1.父は継母と暮らしてるとき、年に三度ほどひまわり園を訪れていた。

2.ひまわり園の園長は継母が居なくなった後、三年後に引退し副園長が園長に

  なって現在に至っている。その三年間父は何度かひまわり園を訪問していた。

3.継母が家を出る前、継母は美智子さんという友達に、よく会いに行っていた。

 

 このことから僕が導き出した答えは、


1.雛を探すためのキーパーソンは前代の園長ではないか。

2.美智子さんという人は、今でも継母と付き合いがあるのではないか。


 という二つの点だった。この鍵を開けることができれば、継母と雛を見つけ出すことができそうな気がしたのだ。早速、これらの事の真偽を確かめるべきだ。僕はひまわり園に電話するときの質問内容をある程度書き出しておくことにした。


 そのような調べ事をしている最中。そう施設に訪問してから十日が過ぎた時、漸くひまわり園の園長から電話があった。


「もしもし、安田です」

《ひまわり園の園長の深田です》

「あ、どうも。実は私の方から、そろそろ確認の電話をさせていただこうと思っていたんです」

《いえいえ、連絡が遅くなってしまい申し訳ありませんでした。実はですね、あなたの事を前園長に話したところ、是非一度お会いしたいということなので、今度の土日に此方に来られませんか?》

「分かりました。是非伺わせていただきます」


 僕がキーパーソンだと思っていた前園長に会うことができる。
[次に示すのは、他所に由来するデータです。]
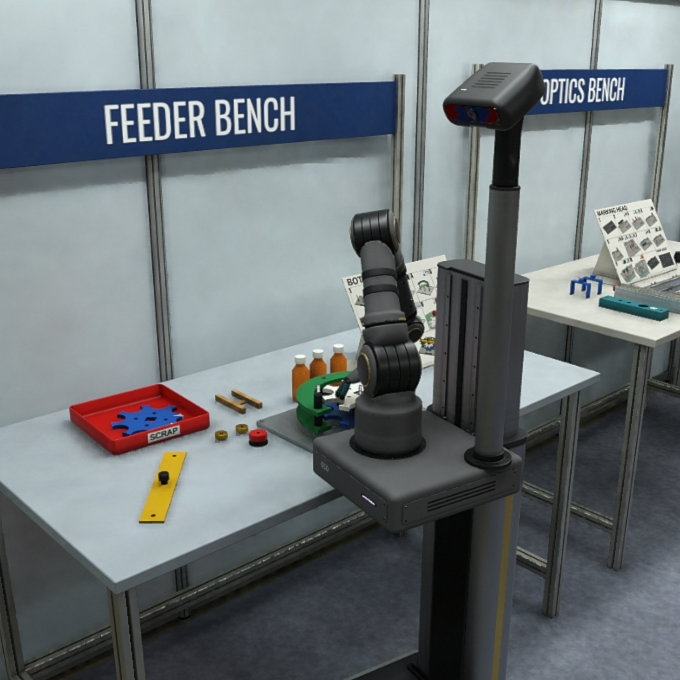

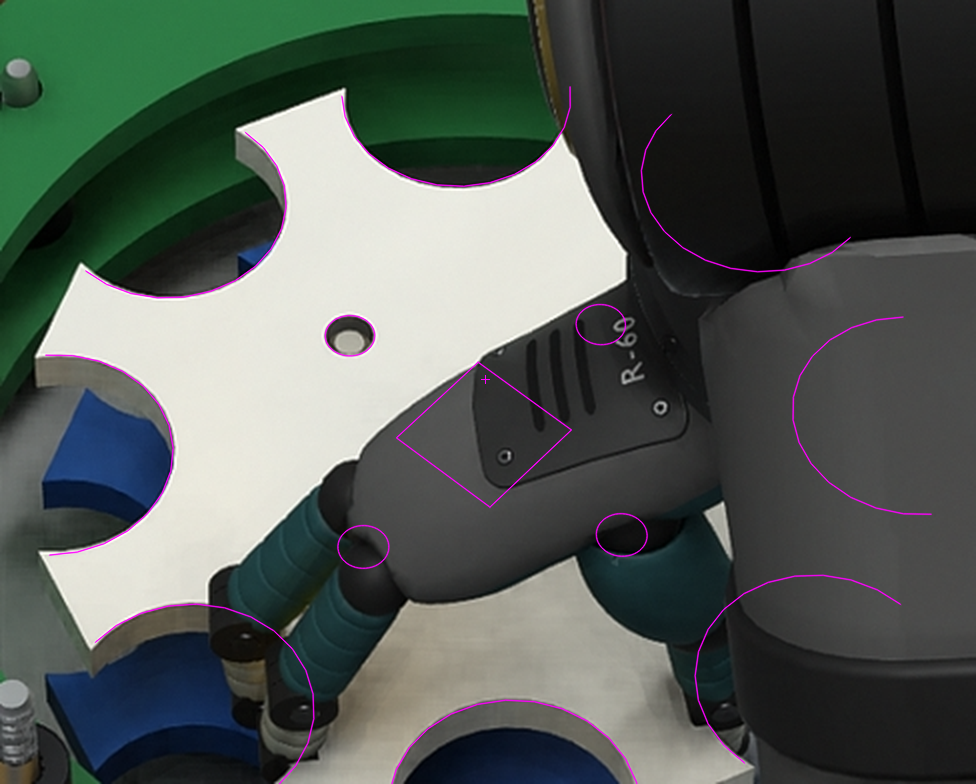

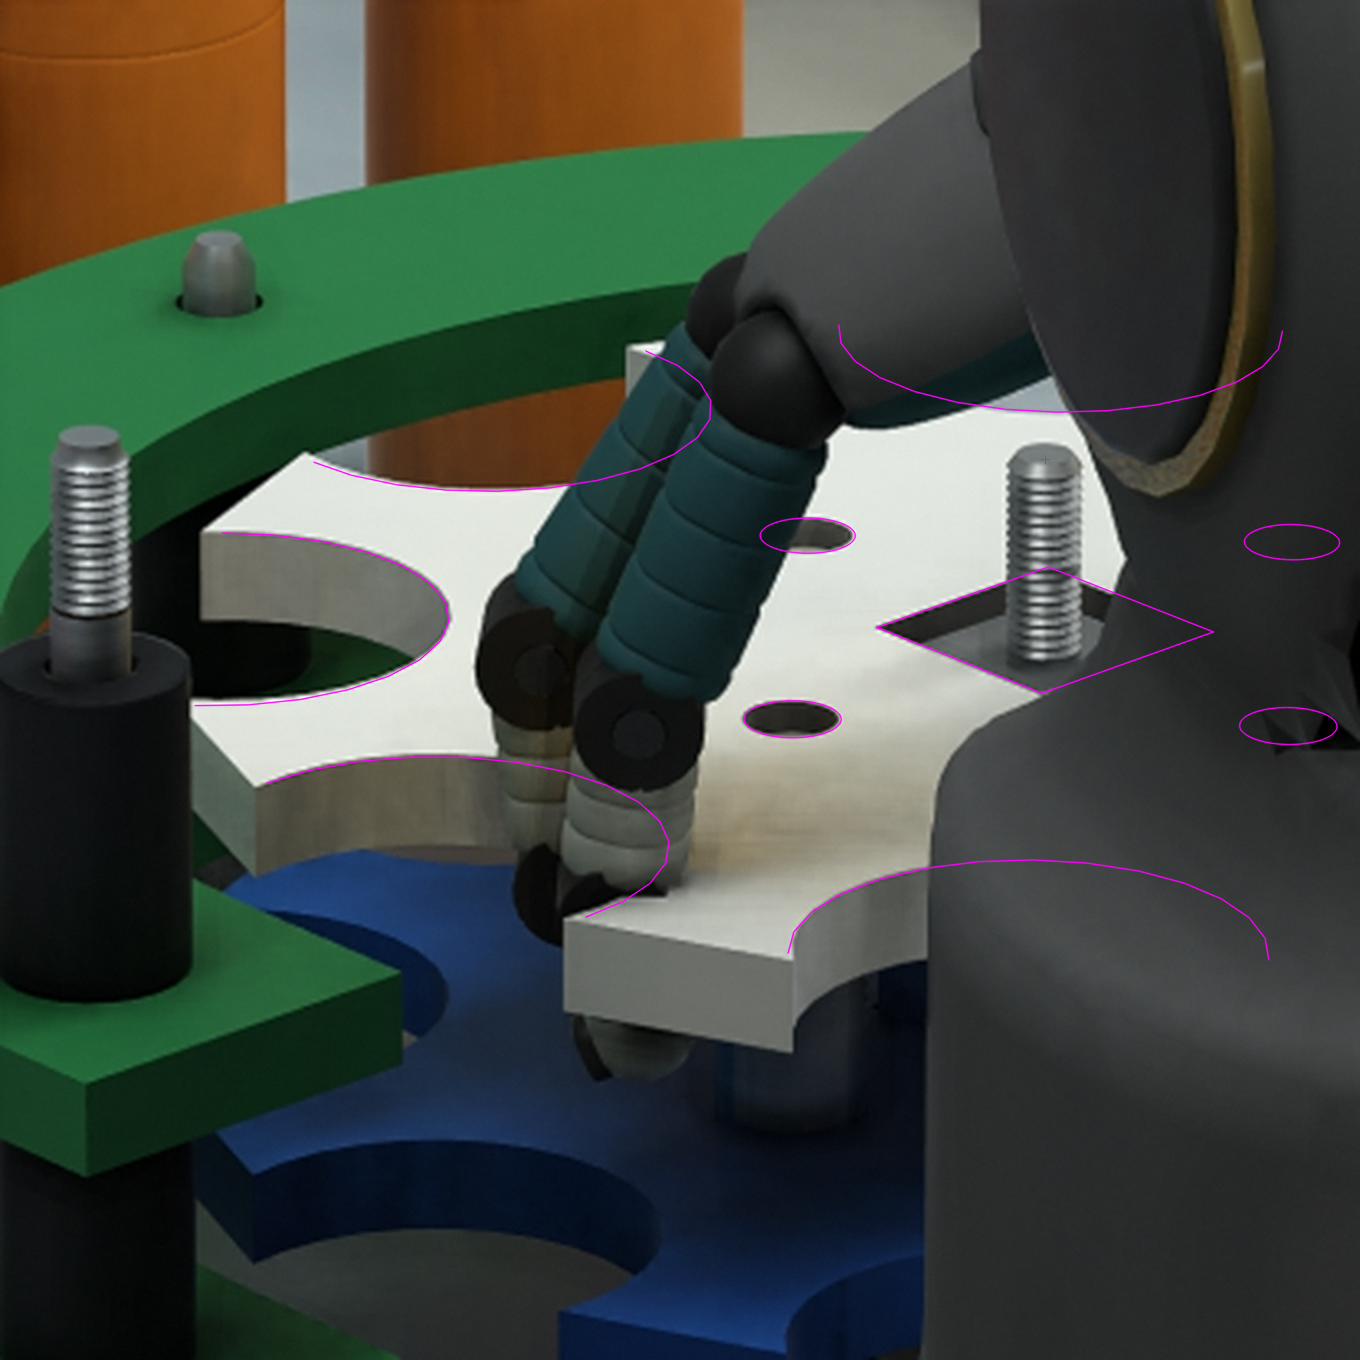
それだけの事なのだが、一気に視界が開けてきたような気がした。もしかしたら継母が父と僕を捨てた理由も分かるかも知れない。でも、あまりにも過剰な期待は、えてして裏切られることが多いものだ。ともかく今は前の園長に会って、話を聞くことに全力を傾けよう。


 当日、僕はボイスレコーダーを用意し、ひまわり園へと足を向けた。施設に着くと深田さんは前回とは全く違う笑顔で迎えてくれた。


「いらっしゃい。急な呼び出しをしてしまい、申し訳ないですね」

「いいえ、僕も少しでも情報が得られるなら、直ぐにでも駆け付けたいと思ってましたから、ありがたいです」

「そう言ってもらえると助かります。今日は前園長の酒井律子先生の家にお連れするつもりです」


 彼女は施設の車で酒井宅へと連れていってくれた。その家は施設から十五分位走った所にあり、山や畑、田圃も周囲にあり風景の綺麗な場所だ。家に着いてチャイムを鳴らすと、優しそうな笑顔の老婆が現れた。


「ようこそいらっしゃいました。安田さんのお坊っちゃんね。酒井律子です」

「はじめまして。安田武志です」

「あら、初めてじゃないのよ。まだ、あなたが四歳の頃でしたかしら、家族で一度訪ねて来られたのよ」

「え、そうなんですか」

「まあ、今日はゆっくりしていって下さい。私が分かる事は覚えている限りお話しますよ」


 深田さんは二人が挨拶を済ませたのを見て、「後でまたお迎えに来ますね」と言って施設に帰って行った。酒井さんは僕を居間へと案内してくれた。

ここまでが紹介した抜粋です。